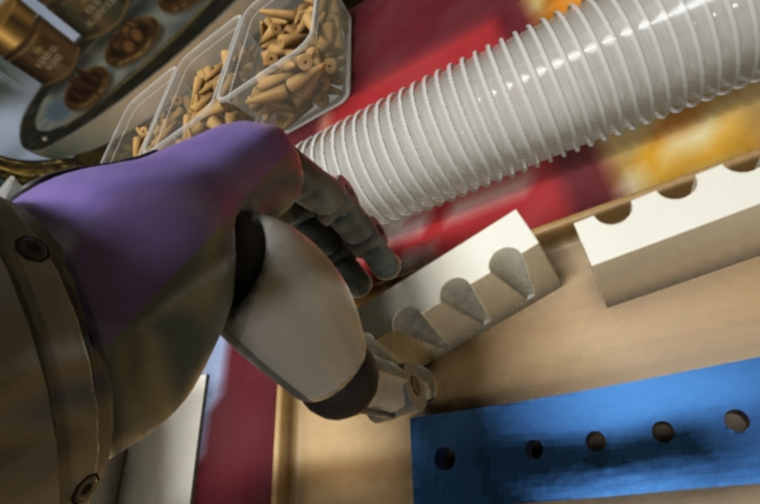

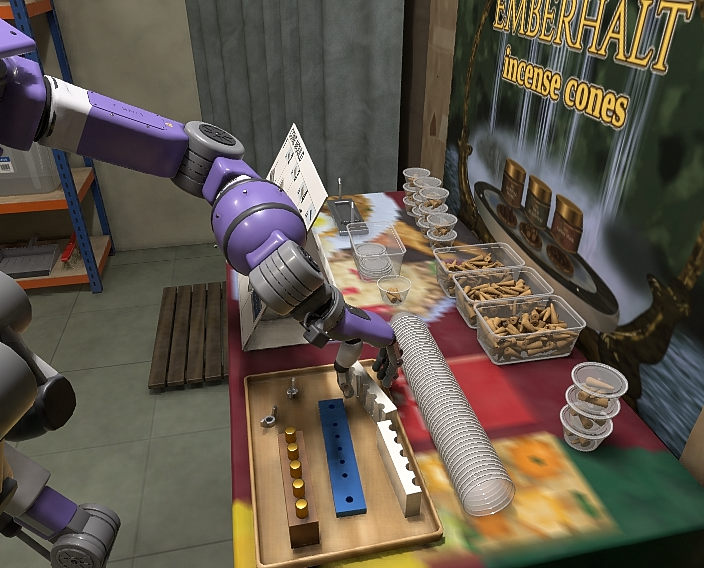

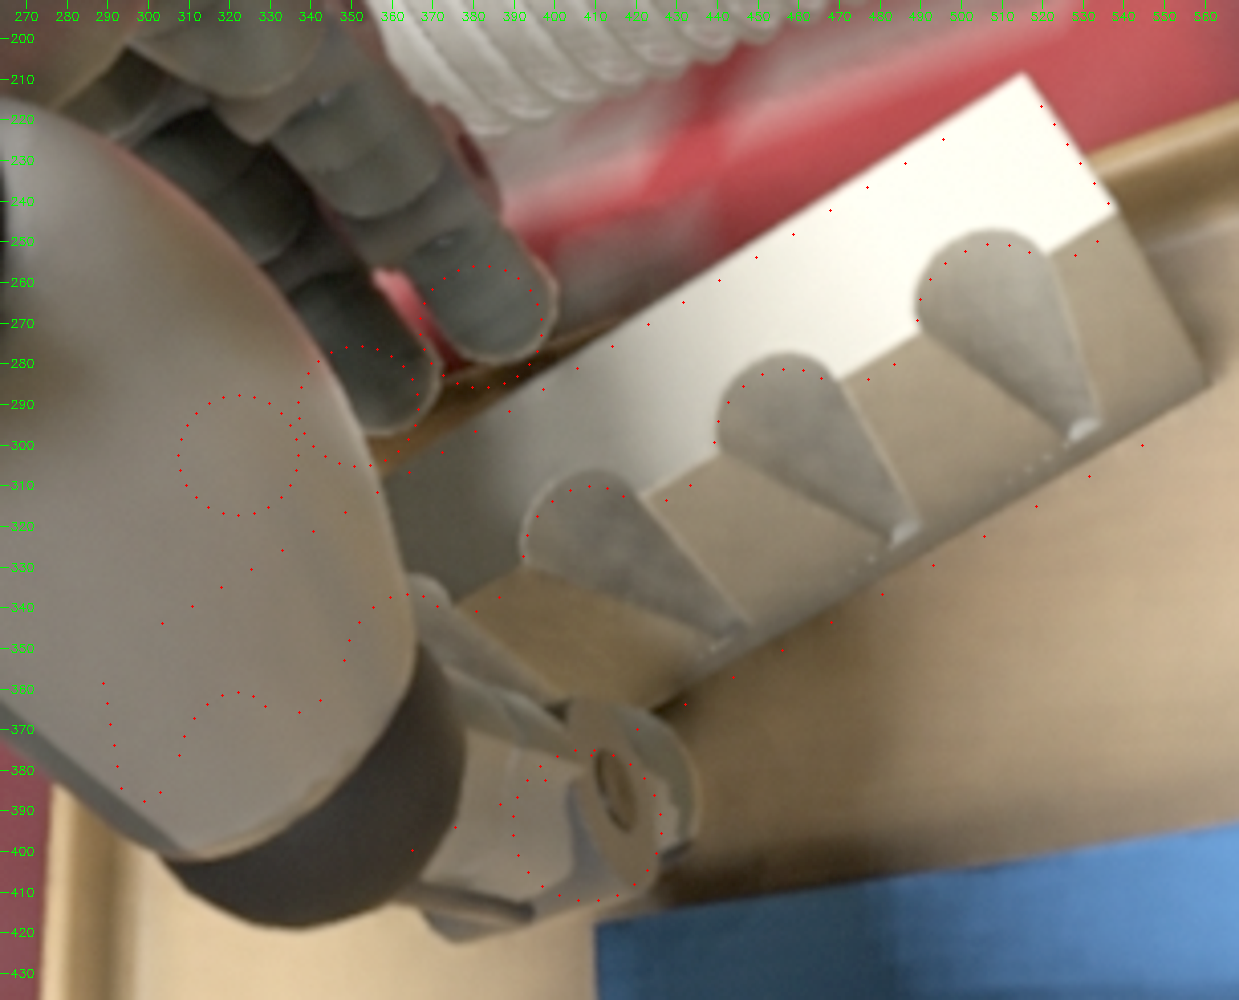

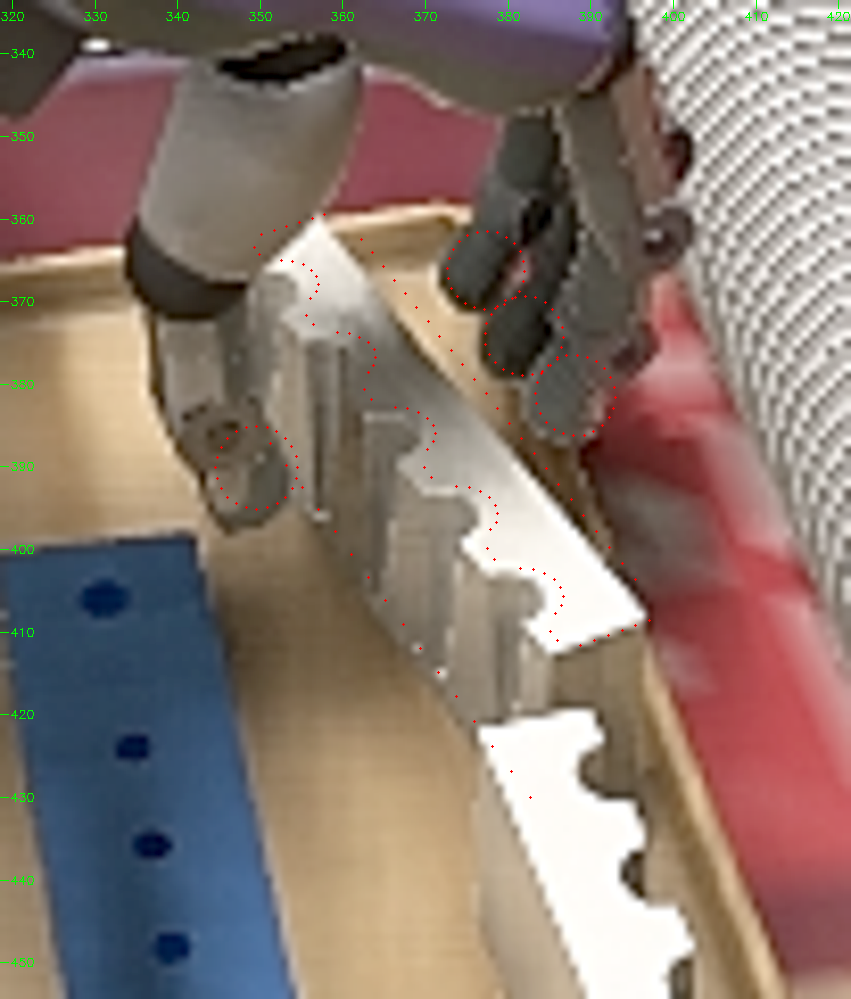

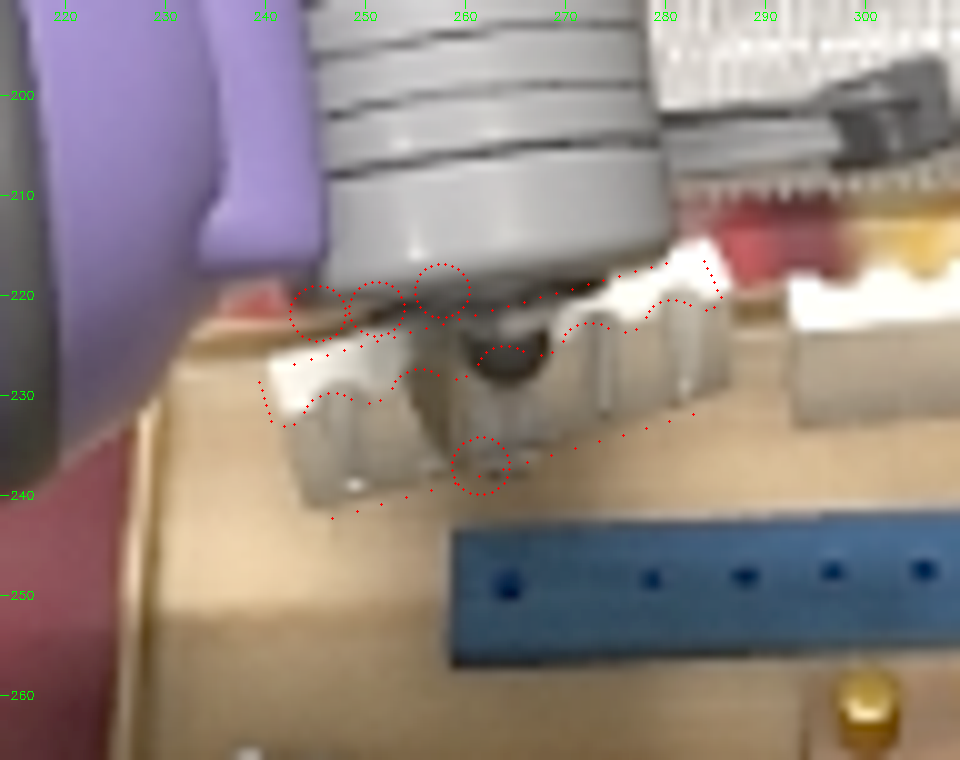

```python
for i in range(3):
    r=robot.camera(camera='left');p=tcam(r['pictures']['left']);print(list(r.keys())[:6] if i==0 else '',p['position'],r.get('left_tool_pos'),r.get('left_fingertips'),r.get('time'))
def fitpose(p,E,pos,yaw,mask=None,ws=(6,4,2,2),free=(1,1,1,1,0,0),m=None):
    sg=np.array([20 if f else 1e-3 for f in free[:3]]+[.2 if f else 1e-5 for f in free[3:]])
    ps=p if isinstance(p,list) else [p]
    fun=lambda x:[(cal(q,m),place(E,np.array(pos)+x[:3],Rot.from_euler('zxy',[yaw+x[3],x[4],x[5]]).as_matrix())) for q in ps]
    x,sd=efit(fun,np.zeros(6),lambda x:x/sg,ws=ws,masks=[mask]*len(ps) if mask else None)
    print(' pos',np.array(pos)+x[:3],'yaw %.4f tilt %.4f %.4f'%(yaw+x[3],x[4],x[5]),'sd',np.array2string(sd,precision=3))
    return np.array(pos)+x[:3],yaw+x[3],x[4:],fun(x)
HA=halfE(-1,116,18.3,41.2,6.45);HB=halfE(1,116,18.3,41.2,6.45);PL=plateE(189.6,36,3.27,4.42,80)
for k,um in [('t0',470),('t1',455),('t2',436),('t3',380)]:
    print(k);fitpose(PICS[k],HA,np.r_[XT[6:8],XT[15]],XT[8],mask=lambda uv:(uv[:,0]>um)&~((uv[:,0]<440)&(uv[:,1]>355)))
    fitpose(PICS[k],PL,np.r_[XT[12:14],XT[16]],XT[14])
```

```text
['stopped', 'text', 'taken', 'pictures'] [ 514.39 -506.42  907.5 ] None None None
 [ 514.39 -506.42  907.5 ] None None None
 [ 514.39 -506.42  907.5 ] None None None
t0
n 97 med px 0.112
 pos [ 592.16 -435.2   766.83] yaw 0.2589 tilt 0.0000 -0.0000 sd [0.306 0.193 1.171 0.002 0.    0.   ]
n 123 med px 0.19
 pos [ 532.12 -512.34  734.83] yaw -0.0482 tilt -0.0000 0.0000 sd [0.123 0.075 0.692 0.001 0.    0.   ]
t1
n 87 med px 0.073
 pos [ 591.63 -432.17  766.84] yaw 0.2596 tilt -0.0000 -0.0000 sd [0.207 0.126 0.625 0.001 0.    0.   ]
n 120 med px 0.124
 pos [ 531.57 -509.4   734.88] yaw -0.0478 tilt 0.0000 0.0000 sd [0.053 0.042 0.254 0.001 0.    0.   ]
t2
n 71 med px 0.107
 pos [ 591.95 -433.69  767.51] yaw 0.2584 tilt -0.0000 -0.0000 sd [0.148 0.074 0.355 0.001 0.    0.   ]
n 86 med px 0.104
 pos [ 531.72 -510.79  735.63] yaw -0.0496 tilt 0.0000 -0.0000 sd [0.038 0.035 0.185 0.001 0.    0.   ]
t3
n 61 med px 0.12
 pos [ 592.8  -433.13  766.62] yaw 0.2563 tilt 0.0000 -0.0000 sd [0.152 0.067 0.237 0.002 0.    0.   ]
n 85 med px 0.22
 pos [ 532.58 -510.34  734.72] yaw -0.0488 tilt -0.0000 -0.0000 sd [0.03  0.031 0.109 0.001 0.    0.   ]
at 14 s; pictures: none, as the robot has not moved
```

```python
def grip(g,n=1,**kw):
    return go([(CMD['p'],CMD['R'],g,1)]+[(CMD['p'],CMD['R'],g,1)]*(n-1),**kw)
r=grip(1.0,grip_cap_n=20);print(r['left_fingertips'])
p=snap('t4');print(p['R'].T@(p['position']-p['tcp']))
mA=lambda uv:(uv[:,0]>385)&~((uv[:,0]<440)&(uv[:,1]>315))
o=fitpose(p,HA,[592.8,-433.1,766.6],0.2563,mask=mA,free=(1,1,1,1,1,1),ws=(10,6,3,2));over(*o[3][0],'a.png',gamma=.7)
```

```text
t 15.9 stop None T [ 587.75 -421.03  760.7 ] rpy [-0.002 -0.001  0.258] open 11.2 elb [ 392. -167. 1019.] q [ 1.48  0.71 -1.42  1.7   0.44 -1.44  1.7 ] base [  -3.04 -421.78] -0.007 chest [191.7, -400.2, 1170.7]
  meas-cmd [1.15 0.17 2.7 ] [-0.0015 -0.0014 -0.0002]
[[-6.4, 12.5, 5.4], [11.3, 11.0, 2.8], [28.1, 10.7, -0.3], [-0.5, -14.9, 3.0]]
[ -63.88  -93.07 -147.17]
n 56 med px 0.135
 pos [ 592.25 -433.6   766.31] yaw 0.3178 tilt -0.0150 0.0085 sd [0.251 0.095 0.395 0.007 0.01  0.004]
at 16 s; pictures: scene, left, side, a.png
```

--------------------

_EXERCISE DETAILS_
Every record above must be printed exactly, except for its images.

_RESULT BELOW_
```python
for i in range(3):
    r=robot.camera(camera='left');p=tcam(r['pictures']['left']);print(list(r.keys())[:6] if i==0 else '',p['position'],r.get('left_tool_pos'),r.get('left_fingertips'),r.get('time'))
def fitpose(p,E,pos,yaw,mask=None,ws=(6,4,2,2),free=(1,1,1,1,0,0),m=None):
    sg=np.array([20 if f else 1e-3 for f in free[:3]]+[.2 if f else 1e-5 for f in free[3:]])
    ps=p if isinstance(p,list) else [p]
    fun=lambda x:[(cal(q,m),place(E,np.array(pos)+x[:3],Rot.from_euler('zxy',[yaw+x[3],x[4],x[5]]).as_matrix())) for q in ps]
    x,sd=efit(fun,np.zeros(6),lambda x:x/sg,ws=ws,masks=[mask]*len(ps) if mask else None)
    print(' pos',np.array(pos)+x[:3],'yaw %.4f tilt %.4f %.4f'%(yaw+x[3],x[4],x[5]),'sd',np.array2string(sd,precision=3))
    return np.array(pos)+x[:3],yaw+x[3],x[4:],fun(x)
HA=halfE(-1,116,18.3,41.2,6.45);HB=halfE(1,116,18.3,41.2,6.45);PL=plateE(189.6,36,3.27,4.42,80)
for k,um in [('t0',470),('t1',455),('t2',436),('t3',380)]:
    print(k);fitpose(PICS[k],HA,np.r_[XT[6:8],XT[15]],XT[8],mask=lambda uv:(uv[:,0]>um)&~((uv[:,0]<440)&(uv[:,1]>355)))
    fitpose(PICS[k],PL,np.r_[XT[12:14],XT[16]],XT[14])
```

```text
['stopped', 'text', 'taken', 'pictures'] [ 514.39 -506.42  907.5 ] None None None
 [ 514.39 -506.42  907.5 ] None None None
 [ 514.39 -506.42  907.5 ] None None None
t0
n 97 med px 0.112
 pos [ 592.16 -435.2   766.83] yaw 0.2589 tilt 0.0000 -0.0000 sd [0.306 0.193 1.171 0.002 0.    0.   ]
n 123 med px 0.19
 pos [ 532.12 -512.34  734.83] yaw -0.0482 tilt -0.0000 0.0000 sd [0.123 0.075 0.692 0.001 0.    0.   ]
t1
n 87 med px 0.073
 pos [ 591.63 -432.17  766.84] yaw 0.2596 tilt -0.0000 -0.0000 sd [0.207 0.126 0.625 0.001 0.    0.   ]
n 120 med px 0.124
 pos [ 531.57 -509.4   734.88] yaw -0.0478 tilt 0.0000 0.0000 sd [0.053 0.042 0.254 0.001 0.    0.   ]
t2
n 71 med px 0.107
 pos [ 591.95 -433.69  767.51] yaw 0.2584 tilt -0.0000 -0.0000 sd [0.148 0.074 0.355 0.001 0.    0.   ]
n 86 med px 0.104
 pos [ 531.72 -510.79  735.63] yaw -0.0496 tilt 0.0000 -0.0000 sd [0.038 0.035 0.185 0.001 0.    0.   ]
t3
n 61 med px 0.12
 pos [ 592.8  -433.13  766.62] yaw 0.2563 tilt 0.0000 -0.0000 sd [0.152 0.067 0.237 0.002 0.    0.   ]
n 85 med px 0.22
 pos [ 532.58 -510.34  734.72] yaw -0.0488 tilt -0.0000 -0.0000 sd [0.03  0.031 0.109 0.001 0.    0.   ]
at 14 s; pictures: none, as the robot has not moved
```

```python
def grip(g,n=1,**kw):
    return go([(CMD['p'],CMD['R'],g,1)]+[(CMD['p'],CMD['R'],g,1)]*(n-1),**kw)
r=grip(1.0,grip_cap_n=20);print(r['left_fingertips'])
p=snap('t4');print(p['R'].T@(p['position']-p['tcp']))
mA=lambda uv:(uv[:,0]>385)&~((uv[:,0]<440)&(uv[:,1]>315))
o=fitpose(p,HA,[592.8,-433.1,766.6],0.2563,mask=mA,free=(1,1,1,1,1,1),ws=(10,6,3,2));over(*o[3][0],'a.png',gamma=.7)
```

```text
t 15.9 stop None T [ 587.75 -421.03  760.7 ] rpy [-0.002 -0.001  0.258] open 11.2 elb [ 392. -167. 1019.] q [ 1.48  0.71 -1.42  1.7   0.44 -1.44  1.7 ] base [  -3.04 -421.78] -0.007 chest [191.7, -400.2, 1170.7]
  meas-cmd [1.15 0.17 2.7 ] [-0.0015 -0.0014 -0.0002]
[[-6.4, 12.5, 5.4], [11.3, 11.0, 2.8], [28.1, 10.7, -0.3], [-0.5, -14.9, 3.0]]
[ -63.88  -93.07 -147.17]
n 56 med px 0.135
 pos [ 592.25 -433.6   766.31] yaw 0.3178 tilt -0.0150 0.0085 sd [0.251 0.095 0.395 0.007 0.01  0.004]
at 16 s; pictures: scene, left, side, a.png
```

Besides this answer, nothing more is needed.